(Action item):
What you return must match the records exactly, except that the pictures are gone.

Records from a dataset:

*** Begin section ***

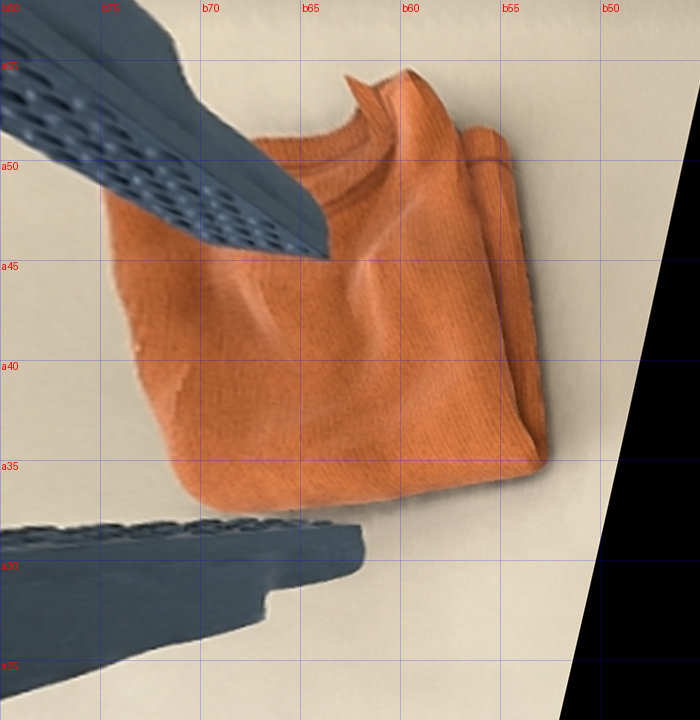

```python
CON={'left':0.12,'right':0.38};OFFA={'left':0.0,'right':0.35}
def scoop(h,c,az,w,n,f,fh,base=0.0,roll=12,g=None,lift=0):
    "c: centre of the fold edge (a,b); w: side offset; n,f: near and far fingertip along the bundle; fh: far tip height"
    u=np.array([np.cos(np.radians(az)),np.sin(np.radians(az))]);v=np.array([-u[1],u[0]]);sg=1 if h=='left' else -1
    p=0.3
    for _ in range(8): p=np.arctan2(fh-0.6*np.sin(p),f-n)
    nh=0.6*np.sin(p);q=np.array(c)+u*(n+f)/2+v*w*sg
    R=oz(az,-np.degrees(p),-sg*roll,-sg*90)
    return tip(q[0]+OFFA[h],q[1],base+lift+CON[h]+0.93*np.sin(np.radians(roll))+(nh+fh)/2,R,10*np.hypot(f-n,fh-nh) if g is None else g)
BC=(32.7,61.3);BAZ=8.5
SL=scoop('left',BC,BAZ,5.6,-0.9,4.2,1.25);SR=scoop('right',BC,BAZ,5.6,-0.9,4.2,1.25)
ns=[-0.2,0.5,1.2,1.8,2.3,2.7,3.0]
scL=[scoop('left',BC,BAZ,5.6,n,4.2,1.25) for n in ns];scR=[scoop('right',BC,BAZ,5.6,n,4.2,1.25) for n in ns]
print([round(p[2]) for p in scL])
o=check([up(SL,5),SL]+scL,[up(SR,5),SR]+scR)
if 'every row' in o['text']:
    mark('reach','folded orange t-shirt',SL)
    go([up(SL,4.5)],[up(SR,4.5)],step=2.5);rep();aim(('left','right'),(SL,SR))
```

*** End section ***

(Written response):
```python
CON={'left':0.12,'right':0.38};OFFA={'left':0.0,'right':0.35}
def scoop(h,c,az,w,n,f,fh,base=0.0,roll=12,g=None,lift=0):
    "c: centre of the fold edge (a,b); w: side offset; n,f: near and far fingertip along the bundle; fh: far tip height"
    u=np.array([np.cos(np.radians(az)),np.sin(np.radians(az))]);v=np.array([-u[1],u[0]]);sg=1 if h=='left' else -1
    p=0.3
    for _ in range(8): p=np.arctan2(fh-0.6*np.sin(p),f-n)
    nh=0.6*np.sin(p);q=np.array(c)+u*(n+f)/2+v*w*sg
    R=oz(az,-np.degrees(p),-sg*roll,-sg*90)
    return tip(q[0]+OFFA[h],q[1],base+lift+CON[h]+0.93*np.sin(np.radians(roll))+(nh+fh)/2,R,10*np.hypot(f-n,fh-nh) if g is None else g)
BC=(32.7,61.3);BAZ=8.5
SL=scoop('left',BC,BAZ,5.6,-0.9,4.2,1.25);SR=scoop('right',BC,BAZ,5.6,-0.9,4.2,1.25)
ns=[-0.2,0.5,1.2,1.8,2.3,2.7,3.0]
scL=[scoop('left',BC,BAZ,5.6,n,4.2,1.25) for n in ns];scR=[scoop('right',BC,BAZ,5.6,n,4.2,1.25) for n in ns]
print([round(p[2]) for p in scL])
o=check([up(SL,5),SL]+scL,[up(SR,5),SR]+scR)
if 'every row' in o['text']:
    mark('reach','folded orange t-shirt',SL)
    go([up(SL,4.5)],[up(SR,4.5)],step=2.5);rep();aim(('left','right'),(SL,SR))
```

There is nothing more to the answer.